As mentioned in an accompanying editorial, a major strength of the study was the large sample size that allowed for adequate power to study a rare clinical outcome (sudden death).1 However, there are important limitations to the study that deserve emphasis. First, the investigators did not have any data on serum potassium concentration or creatinine. Second, unmeasured confounders could have contributed in unclear ways to the observed association. Third, there may have been misclassification regarding the diagnosis of sudden cardiac death that led to bias. For example, the discordant results for sudden death between norfloxacin and ciprofloxacin (both quinolones) make this finding questionable. Fourth, although hyperkalemia leading to sudden death is an attractive hypothesis, the potassium-sparing drug spironolactone has been shown to decrease mortality when added to an ACE inhibitor in patients with congestive heart failure.2 Finally, the authors did not have any information about the dosing of co-trimoxazole, which precludes a dose-response analysis.

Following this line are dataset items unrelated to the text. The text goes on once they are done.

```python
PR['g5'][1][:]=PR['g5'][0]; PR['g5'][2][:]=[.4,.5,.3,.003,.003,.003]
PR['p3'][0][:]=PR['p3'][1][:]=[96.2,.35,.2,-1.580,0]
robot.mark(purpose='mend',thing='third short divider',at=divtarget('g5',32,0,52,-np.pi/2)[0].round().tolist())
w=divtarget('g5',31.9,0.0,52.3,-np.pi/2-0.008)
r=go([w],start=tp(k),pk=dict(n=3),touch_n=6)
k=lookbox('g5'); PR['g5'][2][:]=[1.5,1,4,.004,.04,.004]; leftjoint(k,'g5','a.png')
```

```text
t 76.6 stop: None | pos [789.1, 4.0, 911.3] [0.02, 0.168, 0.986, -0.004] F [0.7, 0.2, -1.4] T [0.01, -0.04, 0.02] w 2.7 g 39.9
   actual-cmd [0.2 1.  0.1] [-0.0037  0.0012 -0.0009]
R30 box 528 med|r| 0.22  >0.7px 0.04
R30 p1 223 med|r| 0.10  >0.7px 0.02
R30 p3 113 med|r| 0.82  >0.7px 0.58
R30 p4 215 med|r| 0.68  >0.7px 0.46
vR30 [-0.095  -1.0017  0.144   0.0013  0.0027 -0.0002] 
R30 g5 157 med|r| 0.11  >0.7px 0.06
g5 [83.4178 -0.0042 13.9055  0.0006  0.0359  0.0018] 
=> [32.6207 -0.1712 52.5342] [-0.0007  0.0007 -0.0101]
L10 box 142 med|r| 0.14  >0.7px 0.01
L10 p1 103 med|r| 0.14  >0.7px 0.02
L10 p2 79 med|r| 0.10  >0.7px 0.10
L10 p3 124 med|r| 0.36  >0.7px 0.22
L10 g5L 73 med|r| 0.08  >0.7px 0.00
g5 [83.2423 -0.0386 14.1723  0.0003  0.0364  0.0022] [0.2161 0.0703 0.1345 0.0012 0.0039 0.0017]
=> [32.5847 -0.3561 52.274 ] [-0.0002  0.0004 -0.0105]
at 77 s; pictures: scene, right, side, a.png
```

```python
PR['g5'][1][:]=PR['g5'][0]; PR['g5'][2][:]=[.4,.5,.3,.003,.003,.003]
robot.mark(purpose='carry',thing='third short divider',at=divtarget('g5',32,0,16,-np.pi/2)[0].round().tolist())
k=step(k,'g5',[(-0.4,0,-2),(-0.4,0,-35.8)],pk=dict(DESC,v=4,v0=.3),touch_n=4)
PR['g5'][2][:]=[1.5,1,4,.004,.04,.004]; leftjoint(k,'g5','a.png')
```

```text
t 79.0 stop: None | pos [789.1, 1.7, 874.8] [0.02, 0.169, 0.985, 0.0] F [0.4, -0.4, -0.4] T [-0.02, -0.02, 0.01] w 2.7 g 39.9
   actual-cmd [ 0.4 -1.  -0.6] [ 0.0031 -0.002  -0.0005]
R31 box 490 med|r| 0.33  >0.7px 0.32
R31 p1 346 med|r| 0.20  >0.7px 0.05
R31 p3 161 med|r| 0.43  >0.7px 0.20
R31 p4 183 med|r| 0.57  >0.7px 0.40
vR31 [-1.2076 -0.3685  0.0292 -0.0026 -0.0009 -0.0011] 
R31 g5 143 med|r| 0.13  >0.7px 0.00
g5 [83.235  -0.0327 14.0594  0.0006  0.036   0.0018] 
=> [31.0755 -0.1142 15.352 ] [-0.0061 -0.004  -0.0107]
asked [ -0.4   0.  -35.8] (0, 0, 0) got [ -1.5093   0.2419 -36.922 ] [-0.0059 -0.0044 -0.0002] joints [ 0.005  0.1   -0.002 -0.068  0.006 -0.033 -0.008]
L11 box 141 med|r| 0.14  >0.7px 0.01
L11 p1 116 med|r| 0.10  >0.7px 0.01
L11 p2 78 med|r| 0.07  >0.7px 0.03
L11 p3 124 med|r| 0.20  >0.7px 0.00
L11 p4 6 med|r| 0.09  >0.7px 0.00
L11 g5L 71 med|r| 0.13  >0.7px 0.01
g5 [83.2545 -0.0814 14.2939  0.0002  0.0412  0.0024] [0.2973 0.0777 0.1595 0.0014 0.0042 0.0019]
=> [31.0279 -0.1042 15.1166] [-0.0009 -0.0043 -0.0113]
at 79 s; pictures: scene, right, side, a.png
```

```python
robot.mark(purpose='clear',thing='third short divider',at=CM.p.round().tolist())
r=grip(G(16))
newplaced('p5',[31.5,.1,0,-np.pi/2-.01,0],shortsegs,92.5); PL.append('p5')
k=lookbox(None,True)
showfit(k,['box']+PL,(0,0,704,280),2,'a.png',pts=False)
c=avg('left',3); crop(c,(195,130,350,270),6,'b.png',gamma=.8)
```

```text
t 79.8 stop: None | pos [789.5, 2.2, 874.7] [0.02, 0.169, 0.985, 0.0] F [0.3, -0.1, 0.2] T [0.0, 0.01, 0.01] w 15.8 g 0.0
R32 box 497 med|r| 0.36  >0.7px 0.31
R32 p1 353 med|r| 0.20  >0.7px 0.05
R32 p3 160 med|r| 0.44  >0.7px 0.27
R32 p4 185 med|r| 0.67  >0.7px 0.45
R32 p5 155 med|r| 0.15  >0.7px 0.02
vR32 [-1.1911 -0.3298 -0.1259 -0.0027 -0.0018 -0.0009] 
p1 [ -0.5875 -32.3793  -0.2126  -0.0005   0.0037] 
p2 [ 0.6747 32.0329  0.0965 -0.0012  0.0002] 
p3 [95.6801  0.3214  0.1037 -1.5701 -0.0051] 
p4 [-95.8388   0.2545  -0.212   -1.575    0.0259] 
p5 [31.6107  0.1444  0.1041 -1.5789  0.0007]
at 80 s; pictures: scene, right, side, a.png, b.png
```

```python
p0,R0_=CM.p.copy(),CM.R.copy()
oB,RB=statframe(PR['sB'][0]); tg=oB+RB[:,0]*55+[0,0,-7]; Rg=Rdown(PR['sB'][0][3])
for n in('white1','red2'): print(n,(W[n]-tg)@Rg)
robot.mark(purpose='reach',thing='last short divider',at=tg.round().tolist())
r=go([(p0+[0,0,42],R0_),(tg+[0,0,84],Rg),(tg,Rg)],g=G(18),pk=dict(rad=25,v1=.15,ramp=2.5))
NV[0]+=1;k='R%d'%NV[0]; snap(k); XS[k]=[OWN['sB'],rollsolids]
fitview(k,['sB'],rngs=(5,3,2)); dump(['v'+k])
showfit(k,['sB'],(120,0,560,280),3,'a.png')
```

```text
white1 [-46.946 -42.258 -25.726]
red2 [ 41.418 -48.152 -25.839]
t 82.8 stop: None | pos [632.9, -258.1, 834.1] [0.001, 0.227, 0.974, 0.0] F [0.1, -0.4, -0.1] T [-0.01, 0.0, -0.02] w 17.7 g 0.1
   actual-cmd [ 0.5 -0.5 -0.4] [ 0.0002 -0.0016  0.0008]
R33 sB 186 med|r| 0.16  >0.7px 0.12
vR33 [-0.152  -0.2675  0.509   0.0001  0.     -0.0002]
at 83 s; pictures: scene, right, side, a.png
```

The study by Fralick and colleagues calls to mind the oft-quoted dictum that association does not imply causation. This is especially true for observational studies. Nevertheless, these researchers have alerted the medical community about a potentially serious drug interaction. Co-trimoxazole is generally well-tolerated, effective, and inexpensive, and ARBs and ACE inhibitors are commonly prescribed. It seems unwarranted to restrict all patients on ARBs and ACE inhibitors from receiving co-trimoxazole. While waiting for higher quality evidence, a reasonable approach at present may be to monitor serum potassium over the course of therapy and switch the co-trimoxazole if hyperkalemia develops.

References

  1. Etminan M, Brophy JM. Antibiotics and sudden death in adults taking renin-angiotensin system blockers. BJM 2014;349:g6242.
  2. Pitt B, et al. The effect of spironolactone on morbidity and mortality in patients with severe heart failure. Randomized Aldactone Evaluation Study Investigators. N Engl J Med 1999;341:709-717.